A máquina de risco de Wall Street ensaiou uma parada brusca, expondo a precariedade de um ciclo de mercado impulsionado pela euforia. Embora a sexta-feira tenha trazido um alívio com uma recuperação, o mercado vivenciou uma semana de tremores que deixaram claro como as apostas mais especulativas se tornaram vulneráveis a movimentos de pânico. A queda abrupta nas criptomoedas e em ações de alto risco serviu como um “alarme de incêndio”, revelando uma correlação perigosa entre ativos antes vistos como esferas distintas.

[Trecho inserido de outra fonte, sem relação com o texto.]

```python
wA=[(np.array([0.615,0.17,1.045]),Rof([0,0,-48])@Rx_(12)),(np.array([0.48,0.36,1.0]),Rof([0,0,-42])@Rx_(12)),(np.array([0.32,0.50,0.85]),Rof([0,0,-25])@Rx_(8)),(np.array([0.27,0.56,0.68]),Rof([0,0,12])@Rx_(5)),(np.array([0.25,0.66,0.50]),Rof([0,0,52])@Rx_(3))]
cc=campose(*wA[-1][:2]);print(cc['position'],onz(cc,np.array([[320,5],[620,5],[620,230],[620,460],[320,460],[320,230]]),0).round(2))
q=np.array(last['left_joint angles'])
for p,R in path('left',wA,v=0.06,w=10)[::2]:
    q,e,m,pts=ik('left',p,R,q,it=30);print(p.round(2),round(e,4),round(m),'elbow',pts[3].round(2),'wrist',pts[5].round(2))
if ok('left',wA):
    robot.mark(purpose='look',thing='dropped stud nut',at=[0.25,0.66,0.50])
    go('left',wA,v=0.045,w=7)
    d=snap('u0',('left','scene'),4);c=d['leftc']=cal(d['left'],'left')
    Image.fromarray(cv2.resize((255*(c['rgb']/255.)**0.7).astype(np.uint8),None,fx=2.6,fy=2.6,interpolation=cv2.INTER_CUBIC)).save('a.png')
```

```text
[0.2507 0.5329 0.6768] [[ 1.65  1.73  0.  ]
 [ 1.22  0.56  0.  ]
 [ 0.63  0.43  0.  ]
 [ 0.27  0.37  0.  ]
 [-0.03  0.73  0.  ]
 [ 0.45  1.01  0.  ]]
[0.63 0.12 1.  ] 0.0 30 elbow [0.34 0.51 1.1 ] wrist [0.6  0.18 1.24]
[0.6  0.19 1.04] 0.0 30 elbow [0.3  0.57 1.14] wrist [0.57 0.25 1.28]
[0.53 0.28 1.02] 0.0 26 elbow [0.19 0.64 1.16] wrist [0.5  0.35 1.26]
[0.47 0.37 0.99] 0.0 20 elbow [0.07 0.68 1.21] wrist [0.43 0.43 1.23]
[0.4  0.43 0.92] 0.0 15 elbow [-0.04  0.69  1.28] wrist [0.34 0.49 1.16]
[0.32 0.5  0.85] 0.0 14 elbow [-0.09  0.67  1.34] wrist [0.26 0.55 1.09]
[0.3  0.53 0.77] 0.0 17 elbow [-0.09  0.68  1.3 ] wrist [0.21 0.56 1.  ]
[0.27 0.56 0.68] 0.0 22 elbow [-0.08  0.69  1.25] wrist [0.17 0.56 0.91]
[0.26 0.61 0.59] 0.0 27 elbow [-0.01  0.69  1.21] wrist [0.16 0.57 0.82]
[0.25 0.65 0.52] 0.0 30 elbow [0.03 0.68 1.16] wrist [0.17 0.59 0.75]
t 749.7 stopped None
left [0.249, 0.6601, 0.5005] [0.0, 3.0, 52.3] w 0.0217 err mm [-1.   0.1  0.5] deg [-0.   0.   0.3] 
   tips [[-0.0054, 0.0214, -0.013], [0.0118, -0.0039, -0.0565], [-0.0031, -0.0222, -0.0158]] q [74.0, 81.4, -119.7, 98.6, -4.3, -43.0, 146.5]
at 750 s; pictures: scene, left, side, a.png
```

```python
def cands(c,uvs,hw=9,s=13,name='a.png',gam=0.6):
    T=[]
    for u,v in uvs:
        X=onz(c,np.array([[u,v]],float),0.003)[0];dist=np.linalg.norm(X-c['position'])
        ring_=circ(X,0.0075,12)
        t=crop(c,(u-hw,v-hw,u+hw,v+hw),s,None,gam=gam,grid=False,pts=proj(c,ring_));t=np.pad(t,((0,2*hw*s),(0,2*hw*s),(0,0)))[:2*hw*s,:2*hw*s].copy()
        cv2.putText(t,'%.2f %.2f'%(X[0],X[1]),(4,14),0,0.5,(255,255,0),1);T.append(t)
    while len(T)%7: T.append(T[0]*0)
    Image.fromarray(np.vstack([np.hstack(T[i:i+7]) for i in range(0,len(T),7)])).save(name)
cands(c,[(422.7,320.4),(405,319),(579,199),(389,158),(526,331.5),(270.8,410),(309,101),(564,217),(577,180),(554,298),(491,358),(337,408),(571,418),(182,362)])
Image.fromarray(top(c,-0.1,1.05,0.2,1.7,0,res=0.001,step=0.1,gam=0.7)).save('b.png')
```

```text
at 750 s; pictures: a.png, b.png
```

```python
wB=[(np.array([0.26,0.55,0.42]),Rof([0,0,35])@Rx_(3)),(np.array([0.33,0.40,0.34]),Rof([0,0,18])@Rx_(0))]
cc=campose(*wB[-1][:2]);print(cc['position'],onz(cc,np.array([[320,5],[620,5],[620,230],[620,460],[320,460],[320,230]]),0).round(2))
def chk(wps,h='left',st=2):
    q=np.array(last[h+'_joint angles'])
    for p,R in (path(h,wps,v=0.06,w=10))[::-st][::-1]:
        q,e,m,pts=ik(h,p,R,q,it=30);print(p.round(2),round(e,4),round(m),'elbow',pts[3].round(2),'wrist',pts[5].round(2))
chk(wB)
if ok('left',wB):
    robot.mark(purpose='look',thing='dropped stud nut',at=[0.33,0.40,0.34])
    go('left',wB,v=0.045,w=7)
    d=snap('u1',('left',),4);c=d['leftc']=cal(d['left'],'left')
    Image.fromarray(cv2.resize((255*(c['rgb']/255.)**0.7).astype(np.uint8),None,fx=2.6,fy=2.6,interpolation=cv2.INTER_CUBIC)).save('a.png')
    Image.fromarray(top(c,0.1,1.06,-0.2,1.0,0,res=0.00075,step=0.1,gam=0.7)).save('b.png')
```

A súbita e brutal reversão: quando o ímpeto se esgota

Por semanas, o universo das operações de maior risco — que inclui o volátil setor de criptomoedas, o fervor em torno das ações de inteligência artificial (ia), os ativos de empresas que se transformaram em “ações meme” e outras apostas de alta instabilidade — vinha apresentando um declínio gradual. Contudo, essa retração se transformou em colapso na quinta-feira.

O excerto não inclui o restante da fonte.